Cash flow also arrives on a different rhythm. Booking platforms typically pay out after guest arrival rather than at the point of booking, so there is a lag between a filled calendar and money in your account. Deposits, refunds and chargebacks add further timing friction. Keep a working-capital buffer so a strong booking month does not leave you short before payouts land.

Finally, think about exit before you enter. A property that resells easily as an ordinary home gives you two ways out. One that only makes sense as a going concern — priced on its letting income — narrows your buyer pool and can be harder to sell when you want to. Weigh how the property performs both as a home and as a business.

Pricing, reviews and the guest experience

Pricing short-term lets is dynamic: rates should flex with season, local events, day of week and lead time, and most operators adjust continuously rather than setting one figure. Early reviews tend to carry outsized weight, because guests lean heavily on social proof and platforms reward listings that consistently satisfy visitors. Front-load your effort into getting the first handful of stays genuinely right — accurate photos, honest descriptions, fast communication and a spotless handover — because reputation compounds. As a research step when assessing an area, comparable-listing data can help you build a realistic occupancy pattern for the year rather than relying on peak-season optimism.

Long-term versus short-term at a glance

DimensionLong-term tenancyShort-term / holiday let
Gross income potentialSteady, generally lower per nightPotentially higher per night, more variable
Operating workloadLow and periodicHigh and continuous
Void riskLonger, less frequent gapsFrequent unbooked nights; empty nights are lost forever
Regulatory exposureEstablished tenancy rulesEvolving, location-specific, sometimes capped or licensed
Cost profileFewer, larger costsMany recurring costs, especially per-turnover cleaning

Frequently asked questions

How do I know if short-term letting is even allowed for my property?

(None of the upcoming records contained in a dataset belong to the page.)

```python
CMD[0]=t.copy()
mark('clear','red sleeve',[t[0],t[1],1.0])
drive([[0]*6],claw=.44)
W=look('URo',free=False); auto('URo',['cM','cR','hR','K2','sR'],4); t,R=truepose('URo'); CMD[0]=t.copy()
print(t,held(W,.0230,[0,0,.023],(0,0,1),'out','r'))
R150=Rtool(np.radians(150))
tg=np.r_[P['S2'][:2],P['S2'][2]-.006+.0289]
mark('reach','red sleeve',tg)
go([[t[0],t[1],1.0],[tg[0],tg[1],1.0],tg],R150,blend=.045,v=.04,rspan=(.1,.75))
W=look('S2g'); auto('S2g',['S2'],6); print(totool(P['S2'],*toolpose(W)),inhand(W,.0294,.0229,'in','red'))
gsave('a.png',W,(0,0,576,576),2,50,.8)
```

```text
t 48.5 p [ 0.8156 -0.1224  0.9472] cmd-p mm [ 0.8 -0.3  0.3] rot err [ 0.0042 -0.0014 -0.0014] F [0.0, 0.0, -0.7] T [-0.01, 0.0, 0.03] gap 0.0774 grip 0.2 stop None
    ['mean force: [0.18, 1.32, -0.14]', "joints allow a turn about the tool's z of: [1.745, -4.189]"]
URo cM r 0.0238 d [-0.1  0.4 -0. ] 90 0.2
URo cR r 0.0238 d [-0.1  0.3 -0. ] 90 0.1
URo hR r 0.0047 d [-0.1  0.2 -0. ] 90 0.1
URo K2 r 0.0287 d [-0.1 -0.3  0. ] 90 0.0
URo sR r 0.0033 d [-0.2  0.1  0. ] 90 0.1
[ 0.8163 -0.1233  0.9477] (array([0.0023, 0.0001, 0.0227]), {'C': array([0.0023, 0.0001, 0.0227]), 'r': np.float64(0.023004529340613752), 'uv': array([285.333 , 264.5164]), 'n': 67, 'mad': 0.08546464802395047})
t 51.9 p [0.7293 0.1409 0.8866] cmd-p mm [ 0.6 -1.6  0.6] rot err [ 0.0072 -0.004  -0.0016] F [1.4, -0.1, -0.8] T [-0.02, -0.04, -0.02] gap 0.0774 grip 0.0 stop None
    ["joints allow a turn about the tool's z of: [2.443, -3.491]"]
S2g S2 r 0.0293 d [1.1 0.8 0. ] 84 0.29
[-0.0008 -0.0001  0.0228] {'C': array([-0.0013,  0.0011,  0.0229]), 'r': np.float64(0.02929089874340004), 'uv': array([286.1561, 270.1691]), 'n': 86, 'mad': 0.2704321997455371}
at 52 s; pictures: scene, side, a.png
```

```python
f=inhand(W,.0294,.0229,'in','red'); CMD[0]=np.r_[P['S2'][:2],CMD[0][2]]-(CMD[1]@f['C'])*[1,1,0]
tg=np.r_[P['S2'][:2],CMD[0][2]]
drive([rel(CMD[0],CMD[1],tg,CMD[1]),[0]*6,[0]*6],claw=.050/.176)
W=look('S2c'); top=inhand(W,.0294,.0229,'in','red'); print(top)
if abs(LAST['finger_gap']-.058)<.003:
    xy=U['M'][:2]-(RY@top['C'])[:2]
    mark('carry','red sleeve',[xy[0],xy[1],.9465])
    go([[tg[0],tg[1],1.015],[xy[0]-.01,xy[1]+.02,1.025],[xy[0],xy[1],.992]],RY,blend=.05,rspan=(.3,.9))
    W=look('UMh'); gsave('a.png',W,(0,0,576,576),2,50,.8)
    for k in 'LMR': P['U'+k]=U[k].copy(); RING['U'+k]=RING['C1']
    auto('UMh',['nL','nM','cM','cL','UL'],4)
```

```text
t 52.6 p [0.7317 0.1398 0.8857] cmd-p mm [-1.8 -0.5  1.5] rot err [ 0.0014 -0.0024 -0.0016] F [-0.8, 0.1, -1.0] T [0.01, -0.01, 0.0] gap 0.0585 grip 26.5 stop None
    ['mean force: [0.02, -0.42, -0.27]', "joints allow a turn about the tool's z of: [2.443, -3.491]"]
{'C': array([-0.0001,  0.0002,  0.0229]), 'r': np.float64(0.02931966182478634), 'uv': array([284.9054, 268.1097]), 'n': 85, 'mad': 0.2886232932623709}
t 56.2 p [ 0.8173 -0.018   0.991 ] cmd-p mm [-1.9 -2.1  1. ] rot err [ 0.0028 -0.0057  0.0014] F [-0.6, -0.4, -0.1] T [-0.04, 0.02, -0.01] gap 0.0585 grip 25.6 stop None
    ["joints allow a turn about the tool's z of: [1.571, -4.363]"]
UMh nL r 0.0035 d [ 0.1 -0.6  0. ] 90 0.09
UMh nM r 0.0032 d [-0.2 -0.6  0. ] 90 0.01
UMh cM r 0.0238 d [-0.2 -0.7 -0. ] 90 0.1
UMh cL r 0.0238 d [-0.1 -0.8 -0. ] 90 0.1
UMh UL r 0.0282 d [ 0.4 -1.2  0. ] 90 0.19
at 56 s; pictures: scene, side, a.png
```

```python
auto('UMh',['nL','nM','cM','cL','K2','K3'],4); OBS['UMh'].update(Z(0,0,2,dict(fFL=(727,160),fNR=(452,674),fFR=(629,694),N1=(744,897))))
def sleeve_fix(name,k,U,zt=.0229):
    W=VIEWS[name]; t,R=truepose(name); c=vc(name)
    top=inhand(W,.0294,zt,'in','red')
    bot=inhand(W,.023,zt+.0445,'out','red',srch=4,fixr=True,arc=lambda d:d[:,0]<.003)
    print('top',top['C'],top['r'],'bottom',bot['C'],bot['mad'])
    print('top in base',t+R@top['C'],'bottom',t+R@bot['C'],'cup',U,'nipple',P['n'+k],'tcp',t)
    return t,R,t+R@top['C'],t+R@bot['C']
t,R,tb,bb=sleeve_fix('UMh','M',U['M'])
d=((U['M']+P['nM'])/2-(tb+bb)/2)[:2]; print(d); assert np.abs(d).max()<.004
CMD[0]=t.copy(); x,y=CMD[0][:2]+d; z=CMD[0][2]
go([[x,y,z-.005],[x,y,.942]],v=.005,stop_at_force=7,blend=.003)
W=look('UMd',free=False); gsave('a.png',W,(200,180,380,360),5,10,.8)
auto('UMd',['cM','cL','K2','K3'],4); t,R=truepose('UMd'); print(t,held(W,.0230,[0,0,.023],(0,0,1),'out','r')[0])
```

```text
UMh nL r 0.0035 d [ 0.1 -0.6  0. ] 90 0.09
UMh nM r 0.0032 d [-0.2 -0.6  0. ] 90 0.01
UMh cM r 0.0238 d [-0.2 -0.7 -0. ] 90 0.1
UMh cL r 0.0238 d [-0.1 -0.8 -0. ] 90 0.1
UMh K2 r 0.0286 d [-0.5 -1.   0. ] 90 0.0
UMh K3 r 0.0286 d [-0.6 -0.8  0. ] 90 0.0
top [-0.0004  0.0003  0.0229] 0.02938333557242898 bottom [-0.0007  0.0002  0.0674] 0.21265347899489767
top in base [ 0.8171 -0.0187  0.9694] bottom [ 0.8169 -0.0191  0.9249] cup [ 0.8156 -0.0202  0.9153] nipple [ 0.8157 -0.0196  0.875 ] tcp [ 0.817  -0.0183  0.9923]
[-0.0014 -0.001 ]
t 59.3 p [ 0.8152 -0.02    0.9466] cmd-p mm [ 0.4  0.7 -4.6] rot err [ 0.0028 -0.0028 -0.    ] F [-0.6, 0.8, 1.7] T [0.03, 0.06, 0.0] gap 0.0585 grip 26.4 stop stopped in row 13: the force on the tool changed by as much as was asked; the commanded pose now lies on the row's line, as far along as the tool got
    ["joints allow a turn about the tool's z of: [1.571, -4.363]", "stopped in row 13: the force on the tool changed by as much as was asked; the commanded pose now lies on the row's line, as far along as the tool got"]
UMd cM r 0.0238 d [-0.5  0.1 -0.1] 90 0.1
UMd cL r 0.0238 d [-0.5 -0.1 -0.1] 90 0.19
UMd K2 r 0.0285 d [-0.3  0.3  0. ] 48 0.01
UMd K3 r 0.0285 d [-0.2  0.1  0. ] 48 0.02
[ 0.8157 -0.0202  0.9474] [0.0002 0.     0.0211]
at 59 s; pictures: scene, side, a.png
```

Confirm it across four sources in writing before you commit: the local authority or planning portal, the property's title and any lease, your mortgage lender, and your insurer. Each can independently prohibit short-term use, and verbal assurances are not enough. Because rules vary by jurisdiction and change over time, treat this as a purchase condition and get professional confirmation.

Why is my gross income so much higher than my actual profit?

Because short-term letting carries many recurring costs that long lets do not — platform fees, per-turnover cleaning, consumables, higher insurance, possible management fees and unbooked nights. Working through the net-yield structure above, line by line with your own figures, is the only reliable way to see what you actually keep.

Should I judge a property by its nightly rate?

No. A high nightly rate means little if the calendar is mostly empty. Use RevPAR (revenue per available night), which blends rate and occupancy, so you compare properties and seasons on a consistent, honest basis.

Can I finance a holiday let with a normal buy-to-let mortgage?

Often not. Short-term and holiday-let lending is frequently a separate product category with different terms and conditions. Ask lenders directly and get written confirmation, since using an unsuitable product may breach your mortgage terms.

Is this a genuinely passive investment?

Rarely. Short-term letting behaves more like operating a small hospitality business, with continuous pricing, guest communication, cleaning coordination and maintenance. You can outsource much of it to a manager, but only if you have modelled that fee into your net figures from the start.